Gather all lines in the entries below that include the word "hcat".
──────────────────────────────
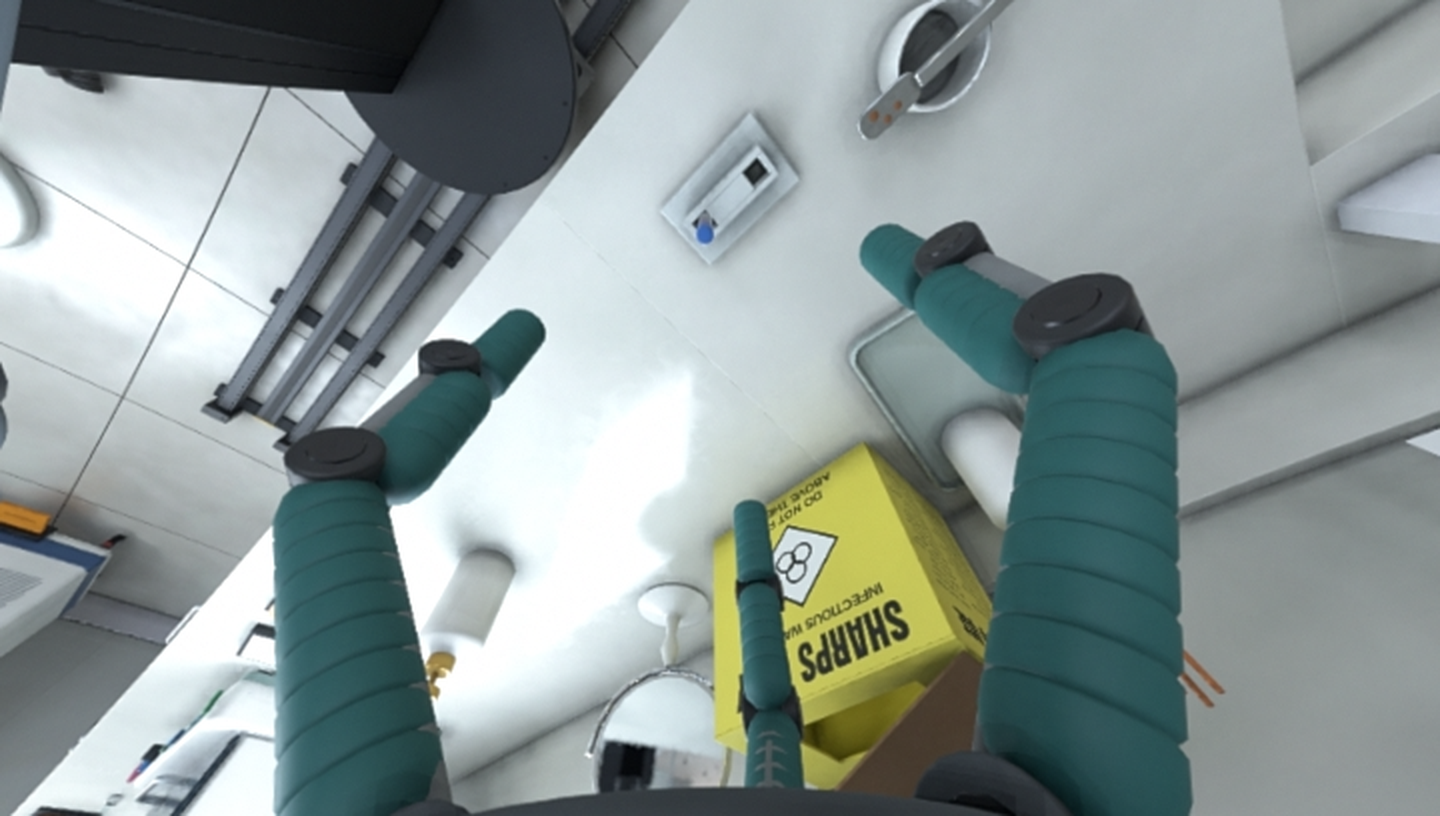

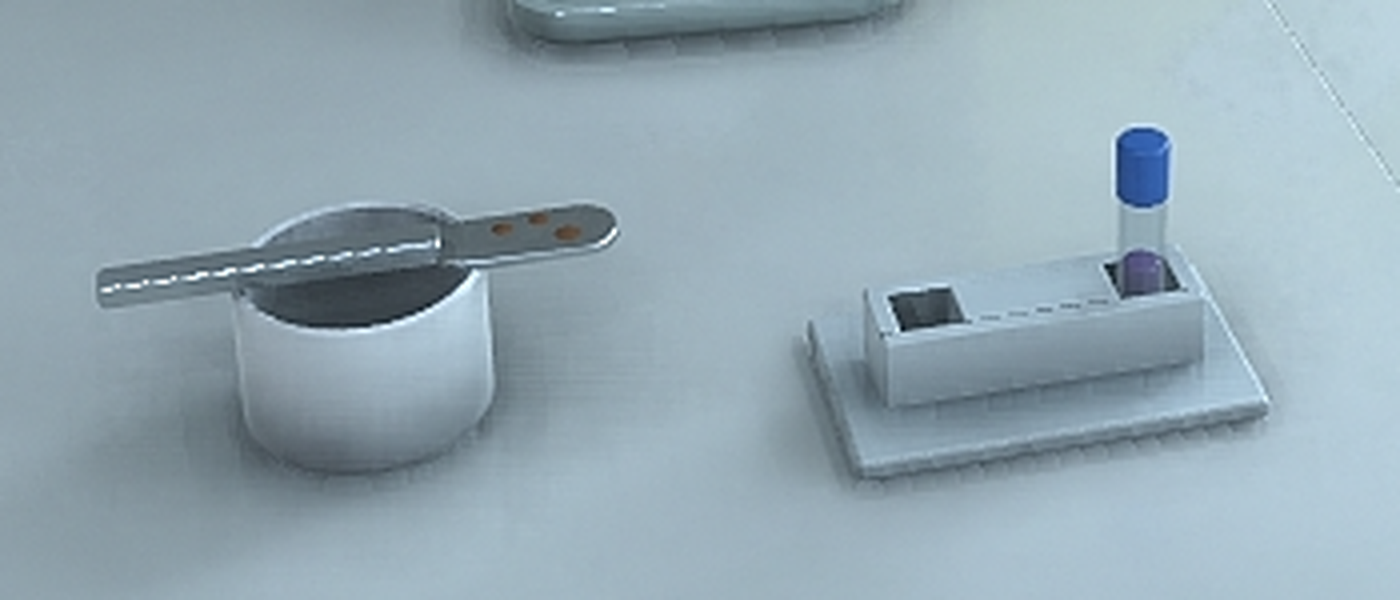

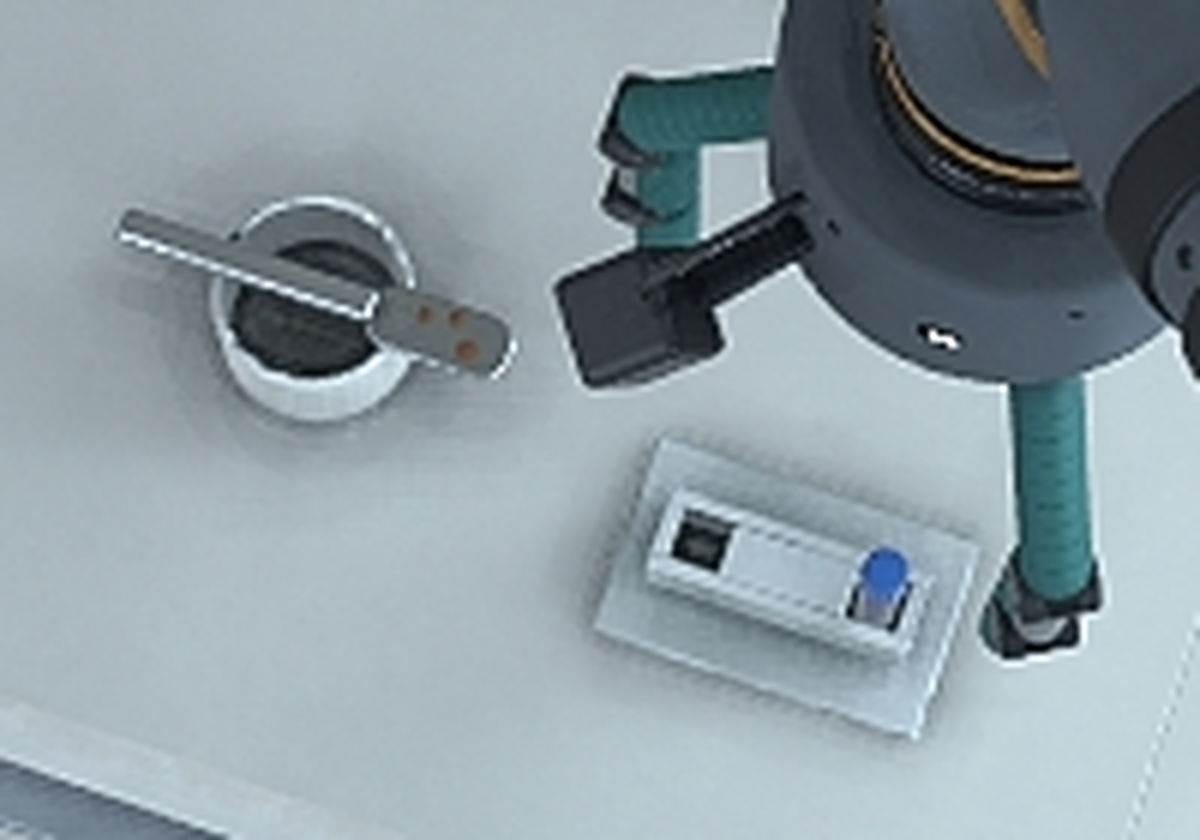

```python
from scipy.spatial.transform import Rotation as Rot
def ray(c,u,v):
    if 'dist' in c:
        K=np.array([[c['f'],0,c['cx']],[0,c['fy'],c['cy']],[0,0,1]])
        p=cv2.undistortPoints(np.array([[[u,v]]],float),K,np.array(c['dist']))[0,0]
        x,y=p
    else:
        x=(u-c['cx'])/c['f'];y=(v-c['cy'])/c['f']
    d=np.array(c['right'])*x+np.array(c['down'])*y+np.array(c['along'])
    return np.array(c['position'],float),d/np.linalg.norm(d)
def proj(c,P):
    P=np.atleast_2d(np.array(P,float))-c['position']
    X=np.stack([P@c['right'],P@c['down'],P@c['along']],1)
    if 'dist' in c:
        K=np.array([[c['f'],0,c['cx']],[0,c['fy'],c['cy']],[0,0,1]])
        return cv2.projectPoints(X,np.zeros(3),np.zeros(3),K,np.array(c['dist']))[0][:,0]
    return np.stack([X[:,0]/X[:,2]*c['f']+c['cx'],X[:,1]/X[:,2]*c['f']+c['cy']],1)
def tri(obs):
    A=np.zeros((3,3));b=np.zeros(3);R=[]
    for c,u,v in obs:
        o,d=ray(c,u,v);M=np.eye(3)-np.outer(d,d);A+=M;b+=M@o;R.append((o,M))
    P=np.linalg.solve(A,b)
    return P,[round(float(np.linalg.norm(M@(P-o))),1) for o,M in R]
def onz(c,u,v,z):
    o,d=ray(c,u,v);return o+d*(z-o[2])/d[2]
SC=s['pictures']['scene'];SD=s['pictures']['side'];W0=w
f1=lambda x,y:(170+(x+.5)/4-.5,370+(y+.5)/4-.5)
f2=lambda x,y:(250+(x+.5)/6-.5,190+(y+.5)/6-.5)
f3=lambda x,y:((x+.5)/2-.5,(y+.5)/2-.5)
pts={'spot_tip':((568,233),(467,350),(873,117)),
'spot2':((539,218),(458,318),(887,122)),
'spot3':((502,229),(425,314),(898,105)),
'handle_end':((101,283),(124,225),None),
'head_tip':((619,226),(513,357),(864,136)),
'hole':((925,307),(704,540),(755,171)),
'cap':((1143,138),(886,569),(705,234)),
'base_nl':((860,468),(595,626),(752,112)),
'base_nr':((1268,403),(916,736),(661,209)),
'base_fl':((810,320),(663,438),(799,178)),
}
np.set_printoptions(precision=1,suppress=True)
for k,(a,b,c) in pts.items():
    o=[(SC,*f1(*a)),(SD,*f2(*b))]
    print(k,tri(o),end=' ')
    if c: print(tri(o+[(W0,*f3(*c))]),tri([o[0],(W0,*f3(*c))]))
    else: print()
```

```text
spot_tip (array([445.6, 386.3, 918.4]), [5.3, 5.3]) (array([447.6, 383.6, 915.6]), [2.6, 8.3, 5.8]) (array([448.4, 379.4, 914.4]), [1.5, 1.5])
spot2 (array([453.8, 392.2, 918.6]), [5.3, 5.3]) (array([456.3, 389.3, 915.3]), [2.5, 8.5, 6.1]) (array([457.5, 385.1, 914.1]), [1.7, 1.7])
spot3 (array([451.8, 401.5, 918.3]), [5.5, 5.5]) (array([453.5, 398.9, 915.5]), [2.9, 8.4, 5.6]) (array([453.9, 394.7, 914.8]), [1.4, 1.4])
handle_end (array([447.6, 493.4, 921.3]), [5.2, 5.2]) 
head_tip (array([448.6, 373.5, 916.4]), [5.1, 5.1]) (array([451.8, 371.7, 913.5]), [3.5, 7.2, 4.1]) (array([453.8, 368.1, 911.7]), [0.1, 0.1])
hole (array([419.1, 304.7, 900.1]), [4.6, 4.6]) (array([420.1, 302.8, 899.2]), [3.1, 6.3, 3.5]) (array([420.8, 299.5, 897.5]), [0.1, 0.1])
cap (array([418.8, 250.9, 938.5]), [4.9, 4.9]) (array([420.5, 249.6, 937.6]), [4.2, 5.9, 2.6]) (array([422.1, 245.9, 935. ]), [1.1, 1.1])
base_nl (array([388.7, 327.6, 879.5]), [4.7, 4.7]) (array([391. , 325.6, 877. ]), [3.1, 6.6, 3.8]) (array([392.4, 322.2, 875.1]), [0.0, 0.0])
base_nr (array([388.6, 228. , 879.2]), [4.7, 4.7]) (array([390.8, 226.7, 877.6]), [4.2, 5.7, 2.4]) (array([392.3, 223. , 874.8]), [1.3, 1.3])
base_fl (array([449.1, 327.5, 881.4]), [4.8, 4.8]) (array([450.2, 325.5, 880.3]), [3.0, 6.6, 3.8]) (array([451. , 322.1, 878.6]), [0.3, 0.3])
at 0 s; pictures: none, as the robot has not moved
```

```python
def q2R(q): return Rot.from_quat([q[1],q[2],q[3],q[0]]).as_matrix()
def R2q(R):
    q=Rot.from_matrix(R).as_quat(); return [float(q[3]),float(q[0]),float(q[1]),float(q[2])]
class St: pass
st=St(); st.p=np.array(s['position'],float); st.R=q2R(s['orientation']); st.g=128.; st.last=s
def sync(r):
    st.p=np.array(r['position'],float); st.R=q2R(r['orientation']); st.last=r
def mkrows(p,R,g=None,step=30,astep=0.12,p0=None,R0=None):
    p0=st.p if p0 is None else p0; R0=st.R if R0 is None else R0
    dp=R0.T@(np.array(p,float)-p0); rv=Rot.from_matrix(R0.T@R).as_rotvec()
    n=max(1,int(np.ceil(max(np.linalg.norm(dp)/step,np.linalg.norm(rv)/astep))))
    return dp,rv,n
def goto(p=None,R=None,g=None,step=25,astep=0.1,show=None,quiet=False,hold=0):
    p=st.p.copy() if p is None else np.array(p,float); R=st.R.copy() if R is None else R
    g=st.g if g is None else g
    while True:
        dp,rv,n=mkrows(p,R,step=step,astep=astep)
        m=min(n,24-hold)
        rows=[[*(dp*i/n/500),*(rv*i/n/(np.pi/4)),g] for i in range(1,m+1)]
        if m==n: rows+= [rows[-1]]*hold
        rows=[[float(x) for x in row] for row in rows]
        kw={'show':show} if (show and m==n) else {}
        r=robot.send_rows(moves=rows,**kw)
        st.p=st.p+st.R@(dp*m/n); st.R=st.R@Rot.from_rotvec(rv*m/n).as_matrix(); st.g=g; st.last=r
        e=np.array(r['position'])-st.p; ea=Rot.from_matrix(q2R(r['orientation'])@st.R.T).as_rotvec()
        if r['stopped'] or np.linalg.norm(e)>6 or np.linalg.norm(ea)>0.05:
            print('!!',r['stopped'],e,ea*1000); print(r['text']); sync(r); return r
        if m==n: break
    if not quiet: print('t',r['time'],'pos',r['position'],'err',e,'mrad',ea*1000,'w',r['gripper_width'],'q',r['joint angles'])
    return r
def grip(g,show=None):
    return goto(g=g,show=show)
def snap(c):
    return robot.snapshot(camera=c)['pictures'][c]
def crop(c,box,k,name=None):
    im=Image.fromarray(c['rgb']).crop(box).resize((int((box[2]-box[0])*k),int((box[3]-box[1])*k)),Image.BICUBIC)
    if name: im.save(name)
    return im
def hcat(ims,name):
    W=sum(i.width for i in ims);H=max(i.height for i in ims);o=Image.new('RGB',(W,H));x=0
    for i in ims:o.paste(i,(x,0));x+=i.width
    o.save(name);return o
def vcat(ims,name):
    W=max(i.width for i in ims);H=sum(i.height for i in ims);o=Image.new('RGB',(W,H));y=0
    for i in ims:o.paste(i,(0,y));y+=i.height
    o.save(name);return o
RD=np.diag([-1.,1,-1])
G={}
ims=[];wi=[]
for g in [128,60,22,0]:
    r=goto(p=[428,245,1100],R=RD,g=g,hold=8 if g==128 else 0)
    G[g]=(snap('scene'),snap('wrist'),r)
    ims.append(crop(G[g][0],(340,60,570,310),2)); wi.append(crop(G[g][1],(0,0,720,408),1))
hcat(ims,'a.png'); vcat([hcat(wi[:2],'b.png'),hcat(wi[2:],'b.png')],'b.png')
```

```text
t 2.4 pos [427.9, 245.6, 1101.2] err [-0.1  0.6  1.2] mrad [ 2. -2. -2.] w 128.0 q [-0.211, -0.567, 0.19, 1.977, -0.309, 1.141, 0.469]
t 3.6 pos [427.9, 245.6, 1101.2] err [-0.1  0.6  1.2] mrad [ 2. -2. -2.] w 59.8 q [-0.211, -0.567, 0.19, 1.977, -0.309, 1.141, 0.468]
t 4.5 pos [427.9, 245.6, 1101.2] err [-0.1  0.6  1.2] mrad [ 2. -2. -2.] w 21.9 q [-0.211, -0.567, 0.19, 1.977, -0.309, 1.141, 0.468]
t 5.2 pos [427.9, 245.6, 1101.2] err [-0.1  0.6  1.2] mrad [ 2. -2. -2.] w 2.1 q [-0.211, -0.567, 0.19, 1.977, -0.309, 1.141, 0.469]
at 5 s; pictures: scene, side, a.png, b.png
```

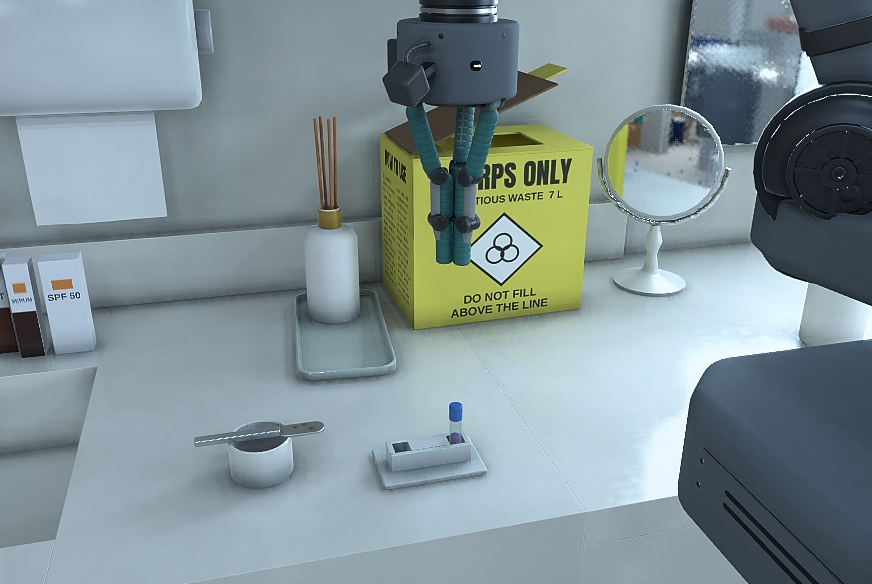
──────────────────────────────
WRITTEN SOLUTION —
def hcat(ims,name):
hcat(ims,'a.png'); vcat([hcat(wi[:2],'b.png'),hcat(wi[2:],'b.png')],'b.png')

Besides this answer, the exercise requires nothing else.